Or because they live in the same place? (don't throw stones when you live in a glasshouse?).
Ask the people who live/work near gangsters what they think of their infamous neighbors - be sure to tell them their comments will be made public. Few are likely to lack the sense of self-preservation that stops them from putting dog shit in their mouth to test whether it really tastes as bad as they've been led to believe. That's not a phenomena that only occurs in Russia. Same in Melbourne as it is in Chicago - there's always a chance that when you offend those with power by shining lights on their activities they'll find out. The nature of "organized" crime is that it not only "taxes" other criminal activities (i.e. cybercriminals making real money), it pays for protection (politicians and police don't have to "solicit" bribes).
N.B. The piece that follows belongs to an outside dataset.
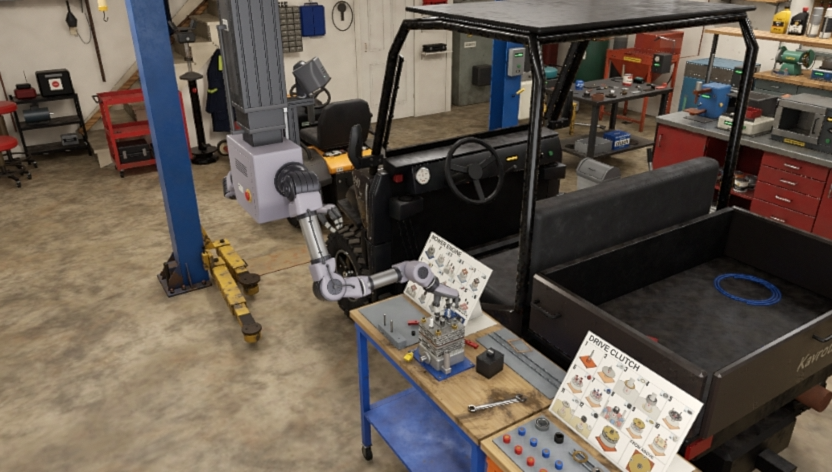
It's a little simplistic to say cybercriminals get support from politicians - they do, but only in the same way that burglars and prostitutes do, via a pyramid of "taxes" and a host of not necessarily enthusiastic third-parties. Politicians rarely sit at the top of those pyramids. -
Re:Glaing Error
I am a non-native Australian and hence things like a 'Fair Go' http://www.theage.com.au/news/..., supporting the 'Battler' https://en.wikipedia.org/wiki/..., cause me some problem with regard to the treatment of the 'adjective' people of Australia (adjective as the Australian government refers to them via an adjective rather than the names of their appropriate nations) and just like other countries their culture and religion are somehow considered foreign to Australian religion and culture. So it is not the question of a particular cultural or religious element but how it is refereed to as not being part of that countries culture and religious elements.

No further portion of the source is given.